Direktur Travelina Indonesia, Wisyaditama, menegaskan bahwa pihaknya tidak bertanggung jawab atas operasional keberangkatan jemaah yang belakangan menjadi sorotan. Ia menyatakan, peran Travelina Indonesia sebatas membantu aspek administratif, bukan pelaksana teknis di lapangan.
Menurut Wisyaditama, keterlibatan perusahaannya terjadi karena permintaan bantuan dari Kahfi (KI), yang sebelumnya disebut sebagai owner Travelina Indonesia. Kahfi disebut diajak oleh Saharuddin Ashar untuk menjalankan operasional travel bernama Halisa Tour & Travel Umrah di Kota Kendari.

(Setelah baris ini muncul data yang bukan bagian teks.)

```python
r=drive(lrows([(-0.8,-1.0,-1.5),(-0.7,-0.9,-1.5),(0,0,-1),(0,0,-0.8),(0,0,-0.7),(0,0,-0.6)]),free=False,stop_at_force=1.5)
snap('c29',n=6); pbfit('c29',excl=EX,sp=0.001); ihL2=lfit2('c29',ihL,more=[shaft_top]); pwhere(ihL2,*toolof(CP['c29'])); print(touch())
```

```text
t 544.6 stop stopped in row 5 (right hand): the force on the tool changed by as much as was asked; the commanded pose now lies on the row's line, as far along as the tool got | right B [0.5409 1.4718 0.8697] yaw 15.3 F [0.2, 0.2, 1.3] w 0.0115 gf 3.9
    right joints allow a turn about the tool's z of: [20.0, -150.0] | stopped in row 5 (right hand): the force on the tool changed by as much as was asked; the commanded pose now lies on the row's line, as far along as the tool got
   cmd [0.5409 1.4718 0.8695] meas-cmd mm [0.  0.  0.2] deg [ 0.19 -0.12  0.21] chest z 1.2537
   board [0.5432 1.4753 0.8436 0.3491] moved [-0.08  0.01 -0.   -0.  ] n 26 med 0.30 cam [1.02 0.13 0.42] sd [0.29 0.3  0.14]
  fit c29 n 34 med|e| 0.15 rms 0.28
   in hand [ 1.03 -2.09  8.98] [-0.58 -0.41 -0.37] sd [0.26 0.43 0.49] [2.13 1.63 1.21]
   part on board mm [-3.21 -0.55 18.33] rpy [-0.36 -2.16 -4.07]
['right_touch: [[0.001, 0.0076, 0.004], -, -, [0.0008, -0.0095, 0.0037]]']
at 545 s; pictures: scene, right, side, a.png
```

Masalah muncul karena Halisa Tour & Travel Umrah belum mengantongi izin resmi sebagai Penyelenggara Perjalanan Ibadah Umrah (PPIU). Untuk dapat memberangkatkan jemaah, mereka membutuhkan akses Sistem Komputerisasi Pengelolaan Terpadu Umrah dan Haji Khusus (Siskopatuh) guna penerbitan ID card dan asuransi jemaah.
“Karena Travelina memiliki izin PPIU resmi, mereka meminta tolong untuk mengeluarkan Siskopatuh agar jemaah bisa berangkat. Saya membantu semata-mata karena mengenal Kahfi sebagai teman, tanpa ada motif menjual dokumen tersebut,” ujar Wisyaditama.

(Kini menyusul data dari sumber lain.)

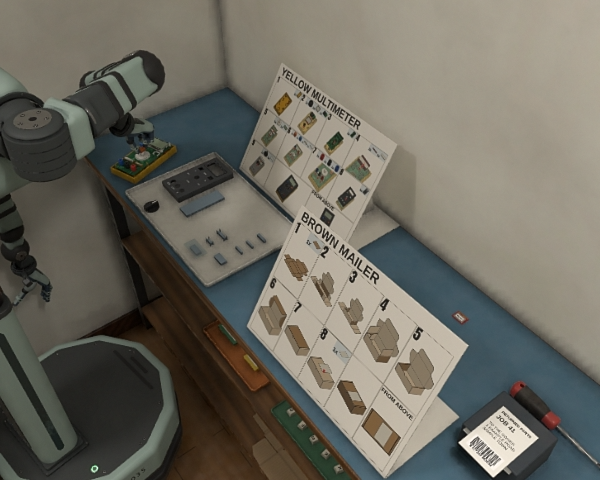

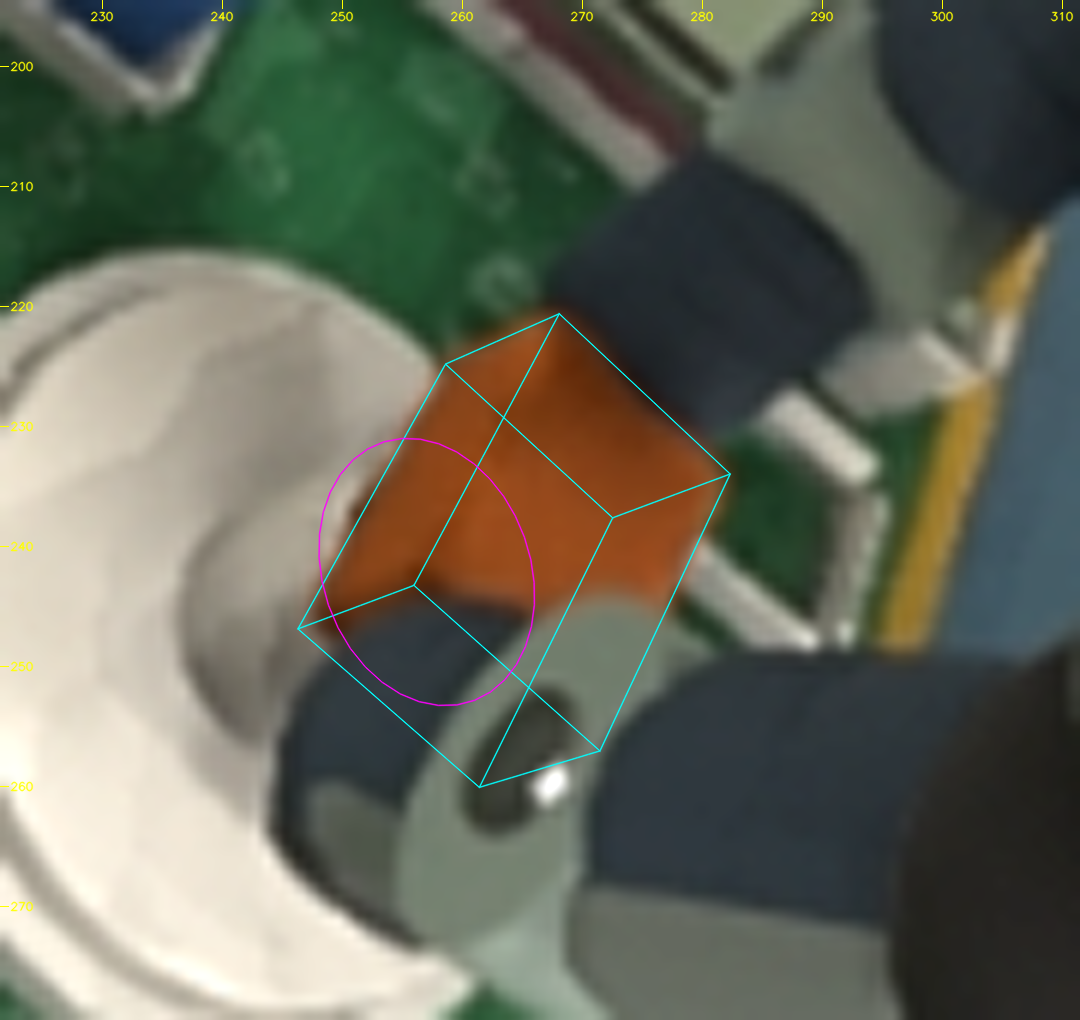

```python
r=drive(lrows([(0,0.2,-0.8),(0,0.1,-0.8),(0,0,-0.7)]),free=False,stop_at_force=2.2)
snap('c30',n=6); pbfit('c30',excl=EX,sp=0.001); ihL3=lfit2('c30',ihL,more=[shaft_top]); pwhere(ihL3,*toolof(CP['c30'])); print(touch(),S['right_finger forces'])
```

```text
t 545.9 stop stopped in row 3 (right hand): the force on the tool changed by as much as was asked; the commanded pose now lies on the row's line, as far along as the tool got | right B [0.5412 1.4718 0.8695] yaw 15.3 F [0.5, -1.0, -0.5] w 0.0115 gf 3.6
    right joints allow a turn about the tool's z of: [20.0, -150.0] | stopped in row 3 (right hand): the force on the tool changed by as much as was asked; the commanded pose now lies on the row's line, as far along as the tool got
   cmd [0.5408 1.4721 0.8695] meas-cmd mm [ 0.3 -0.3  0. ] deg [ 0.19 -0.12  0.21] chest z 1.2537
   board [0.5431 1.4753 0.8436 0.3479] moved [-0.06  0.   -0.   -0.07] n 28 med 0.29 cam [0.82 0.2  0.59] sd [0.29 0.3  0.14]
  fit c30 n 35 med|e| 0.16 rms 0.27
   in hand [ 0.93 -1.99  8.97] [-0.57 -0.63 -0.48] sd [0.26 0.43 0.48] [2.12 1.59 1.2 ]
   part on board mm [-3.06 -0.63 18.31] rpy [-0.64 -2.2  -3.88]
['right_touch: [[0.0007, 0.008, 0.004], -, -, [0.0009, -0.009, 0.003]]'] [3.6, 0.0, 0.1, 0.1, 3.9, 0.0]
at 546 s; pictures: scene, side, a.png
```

Ia mengakui, atribut jemaah seperti syal dan ID card memang mencantumkan nama Travelina Indonesia. Hal itu, kata dia, karena dokumen Siskopatuh yang digunakan merupakan milik Travelina Indonesia.

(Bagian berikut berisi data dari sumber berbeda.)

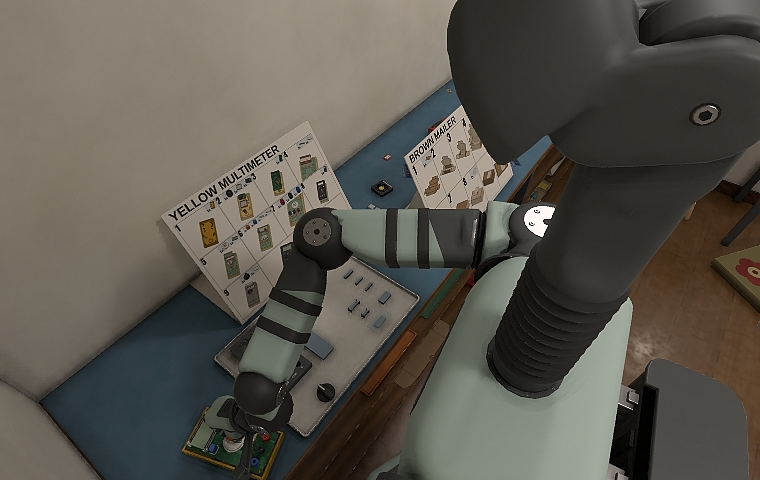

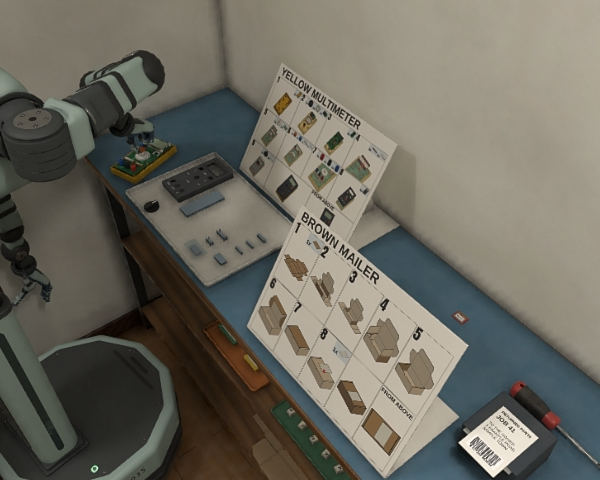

“Namun di Dinas Koperasi tertulis Khayani, sedangkan di kantor yang berlokasi di Jalan Sao-Sao BTN 1 tertulis Halisa Tour & Travel Umrah,” jelasnya.
Tiga Kali Gunakan Dokumen
Berdasarkan data internal, Halisa Tour & Travel Umrah tercatat telah tiga kali menggunakan dokumen milik Travelina Indonesia untuk memberangkatkan jemaah, yakni pada November 2025, Januari 2026, dan Februari 2026.
Meski membantu proses input data ke sistem, Wisyaditama menegaskan Travelina Indonesia tidak terlibat dalam penyusunan program perjalanan, pengurusan visa, maupun pengelolaan biaya.
“Admin kami hanya membantu menginput data yang dikirim oleh Kahfi. Terkait program perjalanan, pengurusan visa, hingga perhitungan biaya, semuanya dikelola penuh oleh Kahfi. Kami sama sekali tidak ikut campur dalam operasional,” tegasnya.
Bantah Terima Dana Jemaah
Terkait aliran dana, Wisyaditama memastikan tidak ada satu rupiah pun dana jemaah yang masuk ke rekening Travelina Indonesia. Seluruh pembayaran, kata dia, dilakukan langsung oleh jemaah ke rekening pribadi Kahfi.
“Kami tidak tahu-menahu soal dana. Tidak ada uang yang masuk ke saya atau perusahaan. Ini benar-benar murni saya bantu,” katanya.
Ia juga membantah adanya kantor cabang resmi Travelina Indonesia di Kendari. Meski sempat ada pembahasan pembukaan agen atau cabang, hingga kini belum ada kontrak atau kesepakatan yang ditandatangani.
“Draf kontrak sudah saya kirim, tetapi sampai sekarang tidak ada tanggapan atau tanda tangan kontrak apa pun,” ungkapnya.
Wisyaditama mengaku merasa kecolongan. Niat membantu rekan justru menyeret nama baik perusahaan ke dalam persoalan hukum.
“Kami sangat dirugikan secara reputasi. Ini menjadi pelajaran penting agar lebih berhati-hati ke depan,” pungkasnya.